The concept of extrinsic was pioneered by Adrian Thompson who in 1996
evolved a tone discriminator, using fewer than 40 programmable logic
gates and no clock signal in a FPGA. This is a remarkably small design
for such a device, and it is still not understood how it works. For
example, one group of gates has no logical connection to the rest of
the circuit, yet is crucial to its function. It is thought that this
group somehow modulates the power supply or influences other
connections by generating a Magnetic field.
One of the main problems that still researchers are faced with in the
field of evolutionary hardware design is the scalability.
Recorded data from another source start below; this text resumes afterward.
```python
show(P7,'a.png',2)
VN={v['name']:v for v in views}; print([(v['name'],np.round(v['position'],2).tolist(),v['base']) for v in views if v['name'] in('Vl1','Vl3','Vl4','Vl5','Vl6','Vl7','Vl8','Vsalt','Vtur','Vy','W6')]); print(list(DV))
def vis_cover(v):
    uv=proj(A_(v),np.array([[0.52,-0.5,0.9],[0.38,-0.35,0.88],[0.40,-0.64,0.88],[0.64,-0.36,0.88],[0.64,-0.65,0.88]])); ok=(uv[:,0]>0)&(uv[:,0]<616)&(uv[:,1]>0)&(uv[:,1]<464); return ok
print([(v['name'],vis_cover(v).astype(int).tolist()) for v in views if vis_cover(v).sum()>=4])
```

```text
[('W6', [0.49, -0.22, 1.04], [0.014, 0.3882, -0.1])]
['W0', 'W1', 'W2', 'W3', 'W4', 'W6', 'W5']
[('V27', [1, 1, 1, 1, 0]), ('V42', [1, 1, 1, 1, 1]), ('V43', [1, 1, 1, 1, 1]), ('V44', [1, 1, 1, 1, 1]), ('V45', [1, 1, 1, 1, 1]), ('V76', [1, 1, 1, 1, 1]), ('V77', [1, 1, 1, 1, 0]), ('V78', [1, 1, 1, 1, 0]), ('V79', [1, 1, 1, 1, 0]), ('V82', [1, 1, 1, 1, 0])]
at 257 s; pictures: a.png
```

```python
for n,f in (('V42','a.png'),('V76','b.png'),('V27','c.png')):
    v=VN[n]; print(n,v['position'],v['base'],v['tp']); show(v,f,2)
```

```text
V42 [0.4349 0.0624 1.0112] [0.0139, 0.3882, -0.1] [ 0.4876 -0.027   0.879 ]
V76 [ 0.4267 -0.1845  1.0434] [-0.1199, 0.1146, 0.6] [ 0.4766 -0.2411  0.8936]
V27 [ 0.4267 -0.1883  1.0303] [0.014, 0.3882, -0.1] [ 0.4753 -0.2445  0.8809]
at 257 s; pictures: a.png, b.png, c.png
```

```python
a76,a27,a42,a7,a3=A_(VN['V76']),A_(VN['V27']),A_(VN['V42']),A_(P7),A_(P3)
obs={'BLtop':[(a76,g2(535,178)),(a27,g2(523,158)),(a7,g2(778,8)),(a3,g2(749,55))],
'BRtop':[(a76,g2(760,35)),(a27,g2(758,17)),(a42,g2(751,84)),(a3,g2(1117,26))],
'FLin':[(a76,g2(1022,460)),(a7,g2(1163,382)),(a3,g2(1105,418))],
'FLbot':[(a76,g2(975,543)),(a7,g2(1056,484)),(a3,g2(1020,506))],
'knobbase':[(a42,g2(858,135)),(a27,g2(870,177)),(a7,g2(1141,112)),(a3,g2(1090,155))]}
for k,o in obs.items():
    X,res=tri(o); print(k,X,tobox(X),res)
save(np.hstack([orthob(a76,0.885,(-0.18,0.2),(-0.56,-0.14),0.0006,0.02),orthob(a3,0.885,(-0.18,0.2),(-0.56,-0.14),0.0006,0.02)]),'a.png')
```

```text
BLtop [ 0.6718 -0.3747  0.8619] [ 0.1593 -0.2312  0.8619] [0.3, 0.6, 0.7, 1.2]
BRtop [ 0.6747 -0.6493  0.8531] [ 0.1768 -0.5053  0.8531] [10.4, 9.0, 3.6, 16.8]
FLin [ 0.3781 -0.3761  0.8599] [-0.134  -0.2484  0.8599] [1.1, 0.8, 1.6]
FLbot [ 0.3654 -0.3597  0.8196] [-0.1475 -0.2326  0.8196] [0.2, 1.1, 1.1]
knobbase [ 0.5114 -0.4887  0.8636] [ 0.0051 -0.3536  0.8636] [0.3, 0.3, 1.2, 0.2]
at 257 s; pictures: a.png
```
Also, the
evolved circuits worked only on the original device and could not be
copied and they were only operational in a limited range of
temperatures.
These limitations constitute challenges for
researchers. Current research on evolvable hardware focuses on
discovering and applying some relevant biological concepts to get rid
of the so far imposed limitations.
This special issue of Journal of Universal Computer Science is devoted
to reporting innovative and significant progress in automatic hardware
design. It includes five contributed papers, whose main contributions
are described in the sequel.
In the first contribution, which is entitled "A Multi-objective Genetic
Approach to Mapping Problem on Network-on-Chip", Giuseppe
Ascia, Vincenzo Catania, and Maurizio Palesi address the problem of
topological mapping of intellectual properties (IPs) on the tiles of a
mesh-based NoC architecture. The aim is to obtain the Pareto mappings
that maximize performance and minimize power dissipation. The authors
propose a heuristic technique based on evolutionary computing to
obtain an optimal approximation of the Pareto-optimal front in an
efficient and accurate way. Besides, they extend two of the most
widely-known approaches to mapping in mesh-based NoC architectures in
order to explore the mapping space in a multicriteria mode. The
evaluation performed on both synthesized traffic and real applications
(an MPEG-4 codec) allowed the authors to confirm the efficiency,
accuracy and scalability of the proposed approach.
In the second contribution, which is entitled "Pareto-Optimal Hardware
for Substitution Boxes", Nadia Nedjah and Luiza de Macedo
Mourelle propose a methodology based on genetic programming to
automatically generate hardware designs for substitution boxes
necessary for many cryptosystems such as DES and AES encryption
systems. They aim at evolving minimal hardware specifications, which
minimize both space, response time and dissipated power. The author
claim that the evolved hardware compared with existing and well-known
designs, which were produced by human designers using conventional
methods, is superior.
In the third contribution, which is entitled "Automatic
Programming Methodologies for Electronic Hardware Fault
Monitoring", Ajith Abraham and Crina Grosan present and
apply three variants of Genetic Programming approaches to intelligent
online performance monitoring of electronic circuits and
systems. Obtained empirical results are compared with artificial
neural networks trained using back-propagation algorithm and
classification and regression trees. Based on this comparison, the
authors claim that the developed model which is GP-based could play an
important role for future fault monitoring systems.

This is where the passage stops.